Bei der Ausstellung “Jeden Tag eine Linie”- Zeichnung und Art Brut ist eine kinetische Arbeit von Martina Muck zusehen. Dabei rotiert ein Pastellstift, angetrieben von einem Computerlüfter über ein Papier, welches auf einem Tisch befestigt ist. Zufällig und gleichzeitig automatisch entsteht ein vielschichtiges Bild. Die Bewegung monoton, fast meditativ fesselt den Betrachter an der Installation. Die Bewegung des Stiftes wird durch unterschiedliche Faktoren bedingt und wirkt zufällig. Im Laufe der Ausstellung entsteht eine Pastellzeichnung, die an Dichte beständig zunimmt.

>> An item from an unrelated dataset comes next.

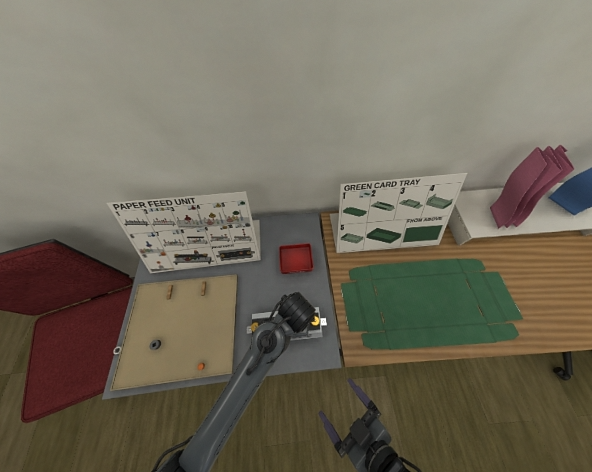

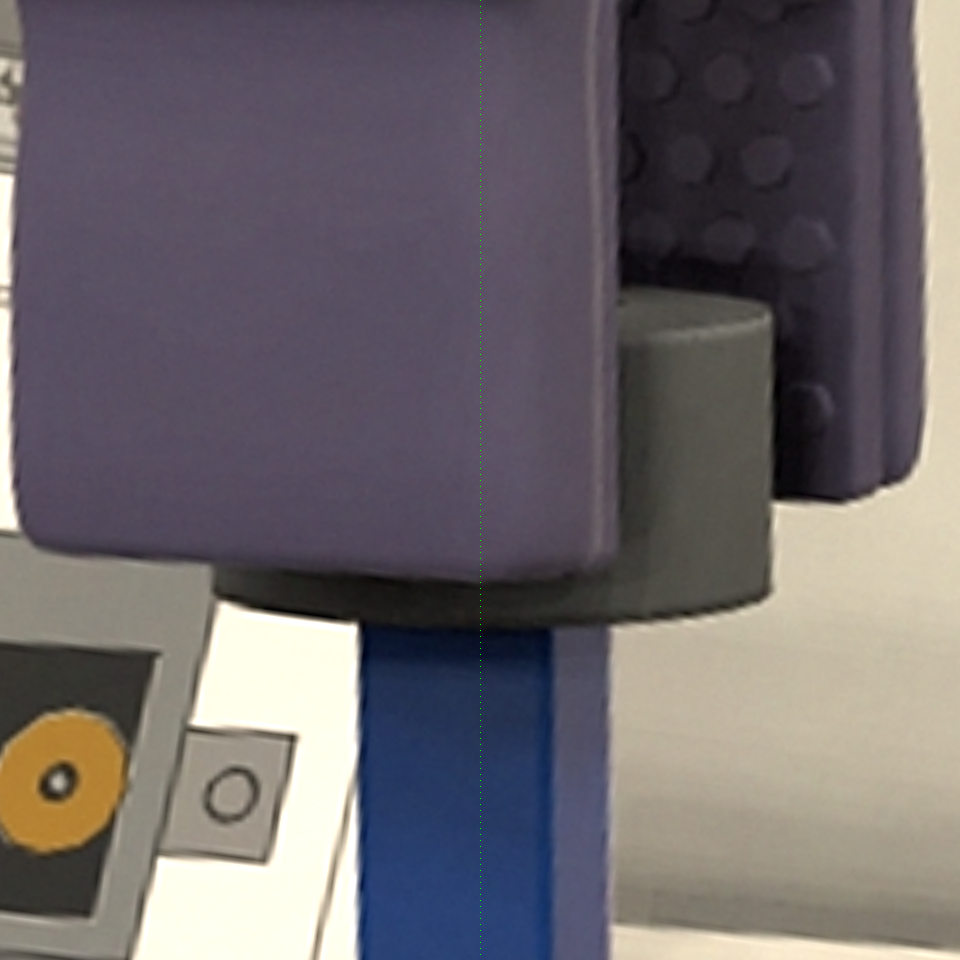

Am 22. Juli, zwischen 15 und 16 Uhr veranstalte sie darüber hinaus im Kunsthaus Kannen eine Windzeichen – Aktion. Martina Muck, Windzeichner, seit 2008. Der Windzeichner ist eine mobile Installation für wechselnde Standorte. Mit Hilfe eines kleinen Segels wird jede Windregung aufgenommen und von einem Stift auf ein Blatt Papier übertragen. Der Vorgang des Zeichnens folgt ganz dem Rhythmus des Windes. Je nach Windstärke und Windrichtung entstehen Zeichnungen unterschiedlicher Dichte und Ausdehnung. Die Betrachtung der Segel- und Stiftbewegung durch den Wind hat einen meditativen Charakter und die Zeichnung entsteht mit großer Leichtigkeit.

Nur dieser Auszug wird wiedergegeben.